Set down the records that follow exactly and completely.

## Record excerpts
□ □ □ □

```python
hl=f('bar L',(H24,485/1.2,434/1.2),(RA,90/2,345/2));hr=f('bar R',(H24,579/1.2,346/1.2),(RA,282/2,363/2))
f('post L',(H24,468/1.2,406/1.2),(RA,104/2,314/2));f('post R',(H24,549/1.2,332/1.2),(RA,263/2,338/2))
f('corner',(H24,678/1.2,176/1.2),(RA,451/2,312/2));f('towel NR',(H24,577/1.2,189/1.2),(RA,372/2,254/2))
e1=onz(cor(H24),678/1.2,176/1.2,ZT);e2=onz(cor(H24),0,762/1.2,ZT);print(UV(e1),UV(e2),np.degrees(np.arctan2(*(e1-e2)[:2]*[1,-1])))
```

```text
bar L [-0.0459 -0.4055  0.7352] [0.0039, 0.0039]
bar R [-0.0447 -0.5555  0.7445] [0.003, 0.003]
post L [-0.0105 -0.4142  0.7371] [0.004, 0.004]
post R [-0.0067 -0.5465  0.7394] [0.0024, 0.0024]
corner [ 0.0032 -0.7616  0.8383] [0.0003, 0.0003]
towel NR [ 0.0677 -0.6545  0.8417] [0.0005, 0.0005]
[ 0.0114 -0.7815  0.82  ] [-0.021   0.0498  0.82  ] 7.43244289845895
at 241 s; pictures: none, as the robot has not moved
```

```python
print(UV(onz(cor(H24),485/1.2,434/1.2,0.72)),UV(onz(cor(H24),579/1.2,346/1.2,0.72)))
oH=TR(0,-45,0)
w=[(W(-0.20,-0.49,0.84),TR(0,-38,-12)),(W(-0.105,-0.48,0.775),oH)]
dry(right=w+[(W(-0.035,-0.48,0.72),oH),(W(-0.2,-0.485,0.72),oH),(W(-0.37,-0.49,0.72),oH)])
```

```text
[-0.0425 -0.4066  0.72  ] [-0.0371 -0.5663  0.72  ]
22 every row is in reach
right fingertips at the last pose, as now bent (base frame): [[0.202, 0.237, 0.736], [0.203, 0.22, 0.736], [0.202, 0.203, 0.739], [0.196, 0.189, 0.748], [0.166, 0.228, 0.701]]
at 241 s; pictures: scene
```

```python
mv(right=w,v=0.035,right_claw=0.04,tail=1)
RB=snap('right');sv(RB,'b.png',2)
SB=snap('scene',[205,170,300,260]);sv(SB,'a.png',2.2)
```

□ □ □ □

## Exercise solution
```python
hl=f('bar L',(H24,485/1.2,434/1.2),(RA,90/2,345/2));hr=f('bar R',(H24,579/1.2,346/1.2),(RA,282/2,363/2))
f('post L',(H24,468/1.2,406/1.2),(RA,104/2,314/2));f('post R',(H24,549/1.2,332/1.2),(RA,263/2,338/2))
f('corner',(H24,678/1.2,176/1.2),(RA,451/2,312/2));f('towel NR',(H24,577/1.2,189/1.2),(RA,372/2,254/2))
e1=onz(cor(H24),678/1.2,176/1.2,ZT);e2=onz(cor(H24),0,762/1.2,ZT);print(UV(e1),UV(e2),np.degrees(np.arctan2(*(e1-e2)[:2]*[1,-1])))
```

```text
bar L [-0.0459 -0.4055  0.7352] [0.0039, 0.0039]
bar R [-0.0447 -0.5555  0.7445] [0.003, 0.003]
post L [-0.0105 -0.4142  0.7371] [0.004, 0.004]
post R [-0.0067 -0.5465  0.7394] [0.0024, 0.0024]
corner [ 0.0032 -0.7616  0.8383] [0.0003, 0.0003]
towel NR [ 0.0677 -0.6545  0.8417] [0.0005, 0.0005]
[ 0.0114 -0.7815  0.82  ] [-0.021   0.0498  0.82  ] 7.43244289845895
at 241 s; pictures: none, as the robot has not moved
```

```python
print(UV(onz(cor(H24),485/1.2,434/1.2,0.72)),UV(onz(cor(H24),579/1.2,346/1.2,0.72)))
oH=TR(0,-45,0)
w=[(W(-0.20,-0.49,0.84),TR(0,-38,-12)),(W(-0.105,-0.48,0.775),oH)]
dry(right=w+[(W(-0.035,-0.48,0.72),oH),(W(-0.2,-0.485,0.72),oH),(W(-0.37,-0.49,0.72),oH)])
```

```text
[-0.0425 -0.4066  0.72  ] [-0.0371 -0.5663  0.72  ]
22 every row is in reach
right fingertips at the last pose, as now bent (base frame): [[0.202, 0.237, 0.736], [0.203, 0.22, 0.736], [0.202, 0.203, 0.739], [0.196, 0.189, 0.748], [0.166, 0.228, 0.701]]
at 241 s; pictures: scene
```

```python
mv(right=w,v=0.035,right_claw=0.04,tail=1)
RB=snap('right');sv(RB,'b.png',2)
SB=snap('scene',[205,170,300,260]);sv(SB,'a.png',2.2)
```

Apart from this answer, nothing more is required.